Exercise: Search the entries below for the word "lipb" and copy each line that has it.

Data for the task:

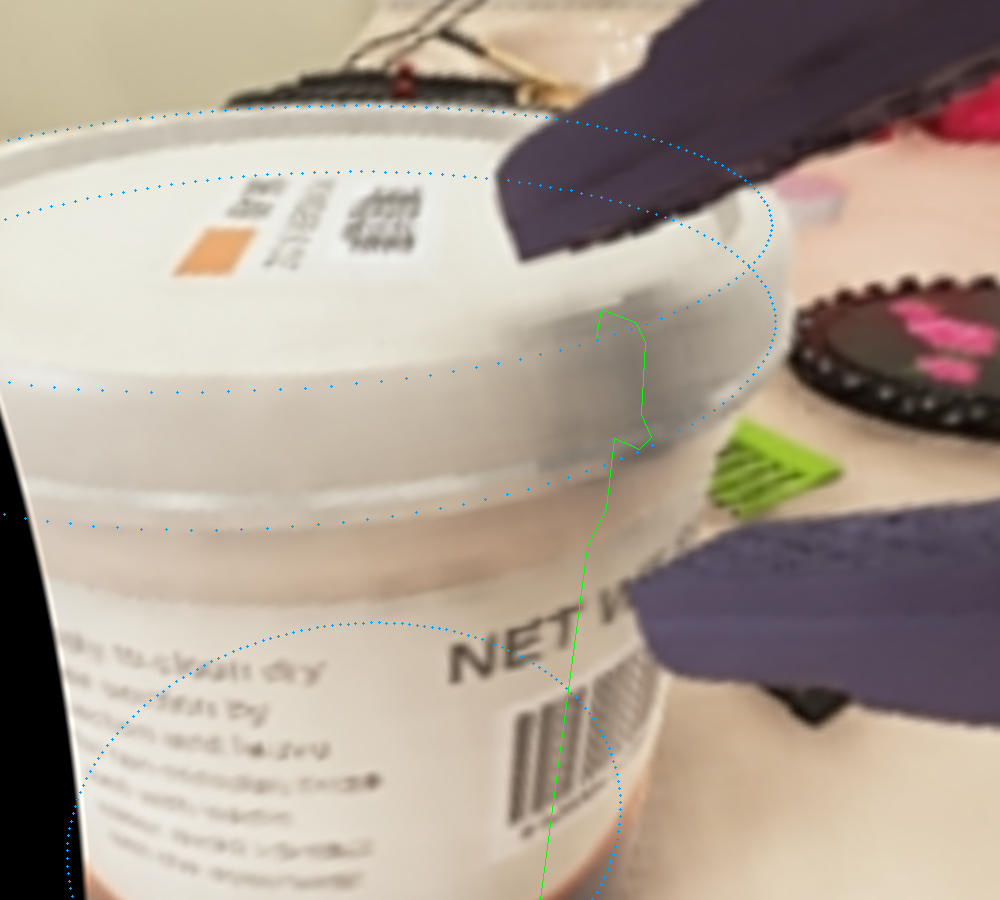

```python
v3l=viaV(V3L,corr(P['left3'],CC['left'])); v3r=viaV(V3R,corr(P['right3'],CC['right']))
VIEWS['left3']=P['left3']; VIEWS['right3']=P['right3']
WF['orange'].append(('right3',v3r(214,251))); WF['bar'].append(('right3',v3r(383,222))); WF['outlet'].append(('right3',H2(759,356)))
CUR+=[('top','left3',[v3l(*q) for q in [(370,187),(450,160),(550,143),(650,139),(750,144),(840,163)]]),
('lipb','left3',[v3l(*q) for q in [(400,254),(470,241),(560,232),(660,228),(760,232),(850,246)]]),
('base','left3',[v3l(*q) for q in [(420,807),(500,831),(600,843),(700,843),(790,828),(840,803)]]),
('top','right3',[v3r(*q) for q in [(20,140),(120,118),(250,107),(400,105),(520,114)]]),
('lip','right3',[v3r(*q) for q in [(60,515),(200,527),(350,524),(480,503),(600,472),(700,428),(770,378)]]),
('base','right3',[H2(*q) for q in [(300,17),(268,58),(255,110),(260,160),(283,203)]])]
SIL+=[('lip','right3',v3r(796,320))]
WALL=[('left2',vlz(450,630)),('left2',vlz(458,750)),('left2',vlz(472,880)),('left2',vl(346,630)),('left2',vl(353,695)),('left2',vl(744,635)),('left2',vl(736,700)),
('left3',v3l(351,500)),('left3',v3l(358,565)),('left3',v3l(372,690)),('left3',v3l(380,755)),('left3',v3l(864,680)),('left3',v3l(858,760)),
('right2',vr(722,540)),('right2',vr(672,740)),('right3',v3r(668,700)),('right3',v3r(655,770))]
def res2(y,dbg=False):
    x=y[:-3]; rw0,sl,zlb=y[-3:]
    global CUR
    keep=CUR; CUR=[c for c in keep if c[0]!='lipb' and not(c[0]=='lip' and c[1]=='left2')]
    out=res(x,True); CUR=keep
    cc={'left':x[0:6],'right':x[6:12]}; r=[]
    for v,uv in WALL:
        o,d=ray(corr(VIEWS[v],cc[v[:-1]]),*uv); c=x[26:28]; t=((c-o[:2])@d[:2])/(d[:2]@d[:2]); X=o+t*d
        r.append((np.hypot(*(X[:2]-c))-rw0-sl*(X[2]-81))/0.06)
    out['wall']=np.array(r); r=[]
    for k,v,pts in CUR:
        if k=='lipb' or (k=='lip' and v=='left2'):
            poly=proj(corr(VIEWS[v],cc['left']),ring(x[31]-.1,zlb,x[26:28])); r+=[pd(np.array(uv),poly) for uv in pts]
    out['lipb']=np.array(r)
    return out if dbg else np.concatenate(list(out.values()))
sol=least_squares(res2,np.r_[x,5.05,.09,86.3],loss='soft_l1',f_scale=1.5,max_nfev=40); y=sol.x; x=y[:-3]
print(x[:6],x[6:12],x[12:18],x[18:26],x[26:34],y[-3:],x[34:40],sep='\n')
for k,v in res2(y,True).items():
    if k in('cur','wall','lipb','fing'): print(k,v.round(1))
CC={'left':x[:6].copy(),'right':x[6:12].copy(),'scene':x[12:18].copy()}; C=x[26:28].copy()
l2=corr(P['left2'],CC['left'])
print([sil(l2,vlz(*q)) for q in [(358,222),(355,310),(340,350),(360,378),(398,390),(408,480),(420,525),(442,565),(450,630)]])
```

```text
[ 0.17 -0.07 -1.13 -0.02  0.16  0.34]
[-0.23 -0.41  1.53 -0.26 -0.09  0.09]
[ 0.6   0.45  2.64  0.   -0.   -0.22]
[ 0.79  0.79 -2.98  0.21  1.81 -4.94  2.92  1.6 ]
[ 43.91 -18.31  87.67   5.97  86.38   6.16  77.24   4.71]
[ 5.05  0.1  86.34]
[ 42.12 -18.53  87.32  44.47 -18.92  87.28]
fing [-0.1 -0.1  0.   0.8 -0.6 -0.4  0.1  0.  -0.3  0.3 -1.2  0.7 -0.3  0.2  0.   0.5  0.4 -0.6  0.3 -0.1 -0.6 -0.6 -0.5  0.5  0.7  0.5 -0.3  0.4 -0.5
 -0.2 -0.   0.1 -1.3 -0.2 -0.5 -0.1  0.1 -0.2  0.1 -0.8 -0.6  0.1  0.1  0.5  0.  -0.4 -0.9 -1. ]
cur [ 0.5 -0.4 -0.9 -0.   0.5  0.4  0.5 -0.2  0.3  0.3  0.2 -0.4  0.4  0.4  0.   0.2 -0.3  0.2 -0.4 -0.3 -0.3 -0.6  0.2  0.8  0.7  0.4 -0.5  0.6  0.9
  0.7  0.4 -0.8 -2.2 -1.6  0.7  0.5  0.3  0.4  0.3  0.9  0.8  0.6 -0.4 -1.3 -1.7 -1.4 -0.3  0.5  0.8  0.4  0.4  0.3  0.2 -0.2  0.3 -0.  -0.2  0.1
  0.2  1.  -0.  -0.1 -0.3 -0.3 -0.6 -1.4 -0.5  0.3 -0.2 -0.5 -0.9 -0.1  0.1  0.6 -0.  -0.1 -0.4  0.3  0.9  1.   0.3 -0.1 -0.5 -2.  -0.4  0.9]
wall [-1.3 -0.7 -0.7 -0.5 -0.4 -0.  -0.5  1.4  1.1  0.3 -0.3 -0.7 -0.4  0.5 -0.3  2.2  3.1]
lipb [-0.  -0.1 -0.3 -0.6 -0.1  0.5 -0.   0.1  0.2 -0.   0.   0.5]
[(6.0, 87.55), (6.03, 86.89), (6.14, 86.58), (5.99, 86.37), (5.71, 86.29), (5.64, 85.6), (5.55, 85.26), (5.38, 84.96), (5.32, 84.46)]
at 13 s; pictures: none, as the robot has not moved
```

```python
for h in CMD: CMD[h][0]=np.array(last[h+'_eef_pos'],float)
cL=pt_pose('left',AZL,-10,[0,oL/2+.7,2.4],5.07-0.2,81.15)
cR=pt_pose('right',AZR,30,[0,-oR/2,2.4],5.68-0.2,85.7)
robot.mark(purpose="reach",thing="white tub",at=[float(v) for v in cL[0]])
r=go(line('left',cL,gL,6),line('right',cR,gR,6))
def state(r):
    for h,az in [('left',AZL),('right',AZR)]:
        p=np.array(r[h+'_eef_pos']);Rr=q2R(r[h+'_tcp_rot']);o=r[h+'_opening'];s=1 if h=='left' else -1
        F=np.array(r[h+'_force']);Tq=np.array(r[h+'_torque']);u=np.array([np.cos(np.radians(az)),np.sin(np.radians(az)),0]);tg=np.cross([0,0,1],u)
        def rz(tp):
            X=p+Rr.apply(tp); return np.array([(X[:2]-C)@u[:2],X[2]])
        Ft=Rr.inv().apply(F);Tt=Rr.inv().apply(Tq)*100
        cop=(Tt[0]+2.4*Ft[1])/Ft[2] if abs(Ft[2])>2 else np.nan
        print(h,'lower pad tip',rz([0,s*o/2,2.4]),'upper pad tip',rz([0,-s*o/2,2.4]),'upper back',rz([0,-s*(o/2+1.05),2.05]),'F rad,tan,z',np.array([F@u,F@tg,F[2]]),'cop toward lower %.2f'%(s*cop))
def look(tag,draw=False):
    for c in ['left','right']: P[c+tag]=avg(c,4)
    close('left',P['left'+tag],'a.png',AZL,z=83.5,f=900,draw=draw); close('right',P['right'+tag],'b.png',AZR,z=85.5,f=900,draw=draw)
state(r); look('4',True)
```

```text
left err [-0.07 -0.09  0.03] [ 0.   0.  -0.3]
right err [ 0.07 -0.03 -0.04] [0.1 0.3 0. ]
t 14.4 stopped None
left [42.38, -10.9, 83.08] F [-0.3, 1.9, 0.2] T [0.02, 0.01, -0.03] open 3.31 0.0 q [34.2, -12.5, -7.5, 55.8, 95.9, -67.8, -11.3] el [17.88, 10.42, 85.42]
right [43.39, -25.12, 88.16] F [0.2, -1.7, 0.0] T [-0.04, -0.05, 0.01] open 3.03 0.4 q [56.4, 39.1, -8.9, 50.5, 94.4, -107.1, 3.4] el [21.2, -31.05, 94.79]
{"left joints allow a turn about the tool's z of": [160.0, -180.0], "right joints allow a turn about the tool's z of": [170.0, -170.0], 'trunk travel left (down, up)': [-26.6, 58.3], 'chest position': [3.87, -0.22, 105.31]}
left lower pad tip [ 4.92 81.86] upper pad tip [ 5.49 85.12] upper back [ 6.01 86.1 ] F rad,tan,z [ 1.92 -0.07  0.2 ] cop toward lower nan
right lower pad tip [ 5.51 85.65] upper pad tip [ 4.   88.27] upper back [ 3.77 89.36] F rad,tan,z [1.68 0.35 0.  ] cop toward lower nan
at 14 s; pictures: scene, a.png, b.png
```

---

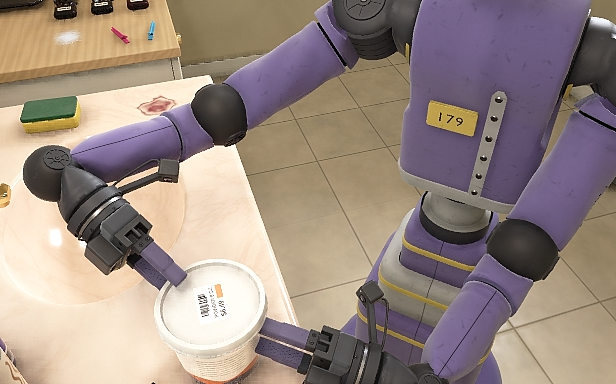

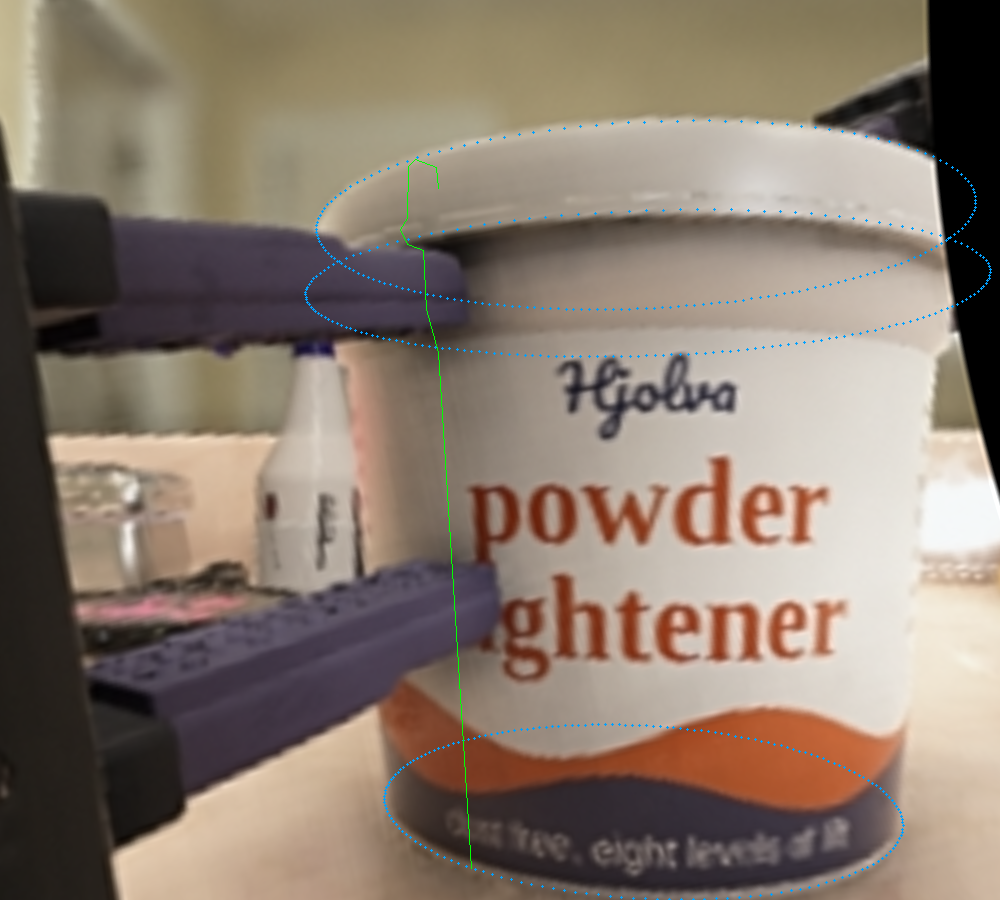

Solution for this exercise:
('lipb','left3',[v3l(*q) for q in [(400,254),(470,241),(560,232),(660,228),(760,232),(850,246)]]),
    keep=CUR; CUR=[c for c in keep if c[0]!='lipb' and not(c[0]=='lip' and c[1]=='left2')]
        if k=='lipb' or (k=='lip' and v=='left2'):
    out['lipb']=np.array(r)
    if k in('cur','wall','lipb','fing'): print(k,v.round(1))
lipb [-0.  -0.1 -0.3 -0.6 -0.1  0.5 -0.   0.1  0.2 -0.   0.   0.5]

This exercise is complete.